For watching on the computer/laptop/media devices, I'd go for the h264/aac inside an MKV/MP4.
AAC compresses more efficiently, allows variable bitrate and can support 5.1.
For archival/disc formats, the most common formats that most people would download are: DVD and AVCHD-ready disc.
ImgBurn can burn the AVCHD to disc, some of the AVCHD 1-suite programs offer it as an optional download/install.
With AVCHD, you can have 480p? I'm not sure on the 480p, but I don't see why not. But then I don't see why should you. lol.
Common AVCHD formats are 720p. You can use 1008p, but then you lose quality because you have a bigger screen to distribute the bitrate.
A common mistake most people do online is to take a pure 1080p Blu-ray and convert it to an MKV file with 1080p screen resolution but the file size equals less than 4gb.
This only gives horrible, visual discrepancies. You get runs in the darker areas of the screen. You get data artifacts and glitches. And so many visual errors.
General rule of thumb for HD resolutions:
720p = DVD-5 file size range (4.2-4.7gb)
1080p = DVD-9/DVD-DL file size range ( 7.9gb)
For 1080p, it's best to use 7~GB as a minimum.
For a really good visual presentation in 1080p, your file size can get up to 14gb, depending on runtime of the film.
And it's best to keep SD material as SD resolutions (480/576). Upscaling is not well favored as higher resolutions only benefit from data that is originally available in higher resolutions.

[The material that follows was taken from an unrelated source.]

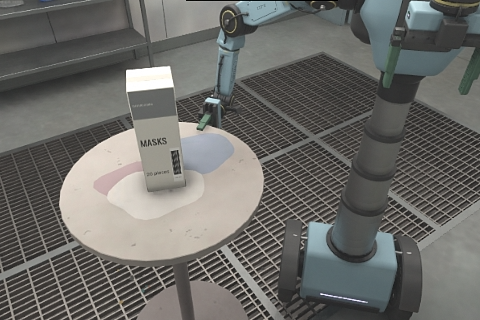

If you take 1080p and downscale it to 480p, you lose all that extra data that is not needed when downscaling. If you want to upscale that back to 1080p, you'll suffer from data loss and the codecs will have to "guess"/calculate the missing data, interpret the output without producing as much errors as possible.
It's the same principle as compressing anything. A picture, an audio file, or archive any data with WinRAR, WinZip, 7zip. There's lossless compression and lossy compression.
Most video formats are lossy. Lossless video compression is rather large in file size. Extremely large. Over 30gb for a 2 hour SD film.
h264 has a lossless compression option, but it's large. It's a function that has to be "called" in order to get lossless compression. Otherwise it's lossy.
MPEG2 is lossy as well.
Extra care needs to be taken for upscaling anything.
For "extra care", it's best to get to know how to use AviSynth and VirtualDub with all the scripts and filters to get it right.
I have a decently large Blu-Ray collection and am in the middle of archiving it all to DVD/AVCHD and "portable" media such as MKV with h264/aac so I don't have to touch the Blu-Ray discs as much as possible.
And this is about the least of the information I keep in mind when transferring.
AviSynth/VirtualDub is what really takes up all the thinking.
For DVD authoring, Cinema Craft Encoder has about the same praise as Pro Coder, but both are commercially expensive.
HCEnc is a freeware encoder that offers excellent visual quality comparable to the other two commercial products.
QEnc has been used and is preferred for some. Good for doing special features and menus in lower bitrates.
Other commercial software like TMPEG do decent, but are not nearly as praised as CCE/Pro Coder and HCEnc.
I would avoid using VSO CoinvertXtoDVD. Most end-users will say it does "excellent" work. But I find it's limited in the scaler it uses. For downscaling, I prefer to use Spline variants.